• Last week Mary McCarthy, this week her ex-husband: I’ve been perusing two new Library of America volumes devoted to the essays of Edmund Wilson, who is now remembered chiefly by literary historians and readers of a more-than-certain age but once was America’s best-known literary critic. Between them, Literary Essays and Reviews of the 1920’s and 30’s and Literary Essays and Reviews of the 1930’s and 40’s contain all of Wilson’s collected literary articles from the first half of his career. Additional volumes are in the pipeline, but these two bring together the bulk of Wilson’s most significant literary criticism in a convenient and attractive format not too far removed from that of the elegant little crown octavo volumes he favored for his essay collections.

I have no doubt that Wilson would have been pleased by these two volumes, for the Library of America was his idea, more or less, and for the most part it has been executed along the lines he had in mind when he envisioned a publishing venture devoted to “bringing out in a complete and compact form the principal American classics.” Yet I wonder how widely they will be read, and I’m not sure that Wilson’s memory will be served best by republishing his original collections in toto, as the Library of America apparently plans to do. Not only did he spend a fair amount of time and energy reviewing books that are no longer of any great interest today, but his work almost always becomes silly, even squalid, whenever it strays from the narrow path of art. In his journals, for instance, he preserved for posterity an enervatingly complete record of his senile couplings, while his political views were left-wing in all the most tiresome ways. Though deeply disillusioned by Stalin, Wilson thereafter embraced the idiot notion of moral equivalence between the Soviet Union and the United States; on one infamous occasion he compared their relationship to that between a pair of hungry sea slugs bent on mutual engorgement.

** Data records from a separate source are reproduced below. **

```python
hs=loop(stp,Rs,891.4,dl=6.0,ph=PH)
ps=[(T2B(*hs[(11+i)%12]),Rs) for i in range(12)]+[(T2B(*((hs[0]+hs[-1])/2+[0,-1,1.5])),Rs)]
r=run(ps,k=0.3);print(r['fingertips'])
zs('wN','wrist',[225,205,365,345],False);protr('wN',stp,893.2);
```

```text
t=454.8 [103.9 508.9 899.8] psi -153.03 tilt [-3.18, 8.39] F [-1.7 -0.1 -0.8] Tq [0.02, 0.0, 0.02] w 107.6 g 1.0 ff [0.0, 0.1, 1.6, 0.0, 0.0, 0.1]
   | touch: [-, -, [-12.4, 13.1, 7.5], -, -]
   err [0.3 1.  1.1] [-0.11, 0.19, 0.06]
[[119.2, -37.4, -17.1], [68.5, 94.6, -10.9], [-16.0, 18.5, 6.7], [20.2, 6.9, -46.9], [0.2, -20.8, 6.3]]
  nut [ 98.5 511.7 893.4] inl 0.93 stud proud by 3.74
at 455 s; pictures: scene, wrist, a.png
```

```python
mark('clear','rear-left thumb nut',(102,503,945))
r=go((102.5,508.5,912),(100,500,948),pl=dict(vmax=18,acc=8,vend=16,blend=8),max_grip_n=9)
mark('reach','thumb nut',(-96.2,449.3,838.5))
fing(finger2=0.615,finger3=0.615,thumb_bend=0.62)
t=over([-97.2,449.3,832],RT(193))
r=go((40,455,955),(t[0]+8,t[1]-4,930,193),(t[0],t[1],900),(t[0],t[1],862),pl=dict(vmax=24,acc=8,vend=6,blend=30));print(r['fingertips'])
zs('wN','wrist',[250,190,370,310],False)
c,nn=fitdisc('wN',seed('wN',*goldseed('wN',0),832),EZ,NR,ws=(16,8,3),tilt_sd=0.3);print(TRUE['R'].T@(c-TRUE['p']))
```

Fortunately, these two volumes mostly give us the critic to whose infectious gusto I and so many other readers of my generation owe an all but endless debt. Even when he was most spectacularly wrong, he rarely failed to stimulate, and the plain-spoken prose and hard-headed common sense of his best criticism still has a tonic effect:

John O’Hara subjects to a Proustian scrutiny the tight-knotted social web of a large Pennsylvania town, the potpourri of New York night-life in the twenties, the nondescript fringes of Hollywood. In all this he has explored for the first time from his peculiar semi-snobbish point of view a good deal of interesting territory: the relations between Catholics and Protestants, the relations between college men and non-college men, the relations between the underworld and “legitimate” business, the ratings of café society; and to read him on a fashionable bar or the Gibbsville country club is to be shown on the screen of a fluoroscope gradations of social prestige of which one had not before been aware.

Has there ever been a critic who was better at charging such summary passages as these with the force and selectivity that makes them so perennially readable? Or who had a surer grasp of the indispensable critical skill of making his readers want to go out and buy the books he praised? It was The Shores of Light, The Wound and the Bow and Classics and Commercials, all contained in the Library of America’s first two Wilson volumes, that first inspired me to read O’Hara, Max Beerbohm, Cyril Connolly, Dr. Johnson, the later Kipling, Ring Lardner, Evelyn Waugh, Edith Wharton, and Thornton Wilder, and it is still possible to read Wilson on these and many other writers with pleasure and profit.

Those already closely familiar with Wilson’s work will be pleased to see that Lewis Dabney, the editor of this series, also plans to include a selection of reviews that didn’t make it into any of his books. These two volumes, for instance, contain Wilson’s hitherto uncollected thoughts on Saul Bellow’s Dangling Man, William Maxwell’s The Folded Leaf, Dawn Powell’s My Home Is Far Away, Graham Greene’s The Power and the Glory, and George Bernard Shaw’s Saint Joan, plus the best essay Wilson ever wrote on H.L. Mencken. All these pieces are worth reading, and it is a puzzlement why he didn’t think them worth collecting.